Seton Hill presents Martin Luther King, Jr. educational program

By Katelyn Snyder

Center Spread Editor

Despite a last minute change in speaker, Seton Hill University (SHU) filled Cecilian Hall to watch the “Living the Dream: From the Campus to the Community” presented by Art Terry.

The hour-long presentation was the first part of a two-day celebration of Martin Luther King, Jr. Day. This year’s celebration was held later than usual (on February 3) because of winter break.

The program began with two dramatic presentations from the SHU Theatre Department, lead by Denise Pullen, representing diversity problems in the modern world.

Marcia Pratt, convener for the multicultural diversity awareness task force that sponsors the event, introduced the speaker to approximately 200 SHU students and faculty. Pratt referenced the mission statement, calling the students to “think and act critically, creatively, and ethically as productive members of society committed to transforming the world.”

“Life is not about our own narrow ways of viewing things,” said Terry, a graduate of Georgia Tech University who stepped in for Robert Burley when he suddenly became ill and could not speak as scheduled. “If all you eat in your life is chili, will you ever learn to appreciate steak?”

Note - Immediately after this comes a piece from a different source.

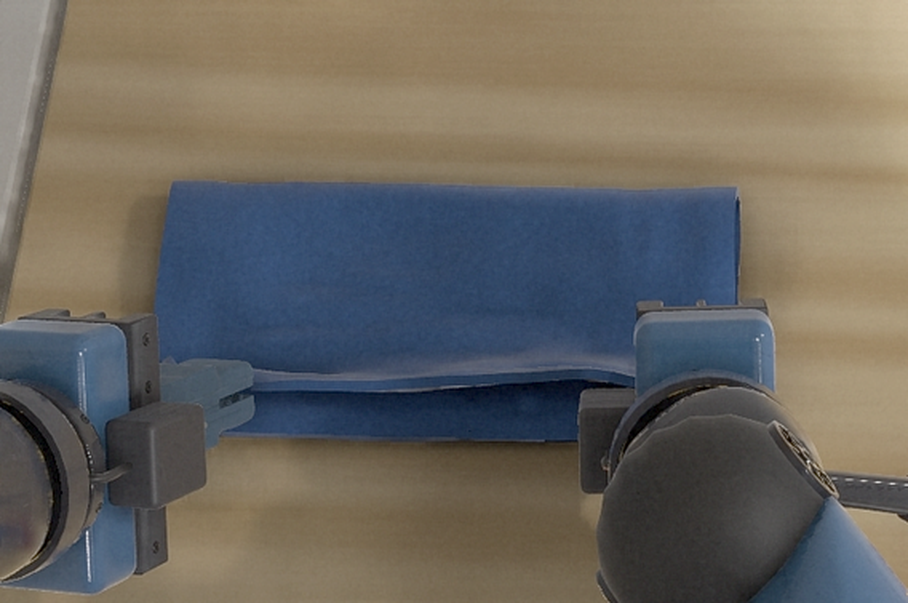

Terry incorporated many stories from his youth in Pittsburgh and about his family’s involvement in the Civil Rights Movement into Burley’s presentation outline.  He also stressed the importance of “be[ing] accountable for things you put in the world.”

“Everyone could identify with what (Terry) was saying. Everyone has been picked on or bullied for something in their life,” said sophomore Stephanie Wilson. Indeed, 60-70% of the room raised their hands when asked if they had ever felt discriminated upon.

“He [The speaker] really tried his best to get the audience to participate,” said Pratt, who has been in charge of the two-day celebration since 1997 when it was instituted.

“Dr. King was a man of education, he was a man for all people and he served,” said Pratt. According to her, the two-day education and service program was developed to reflect both aspects of King’s life and legacy.

The program closed with one last upbeat performance by the SHU Theatre Department, who got rave reviews from both Pratt and Wilson.

The fourteen-year tradition of celebrating King at SHU will continue for many more years, according to Pratt.

“I don’t want [Kings] history to ever get lost. In this country, I don’t think that we have achieved the dream that Dr. King had. It’s a constant struggle, and we should keep that at the forefront [of education],” said Pratt.

In the words of Terry, “If we talk about [problems with diversity], then we can solve [them].”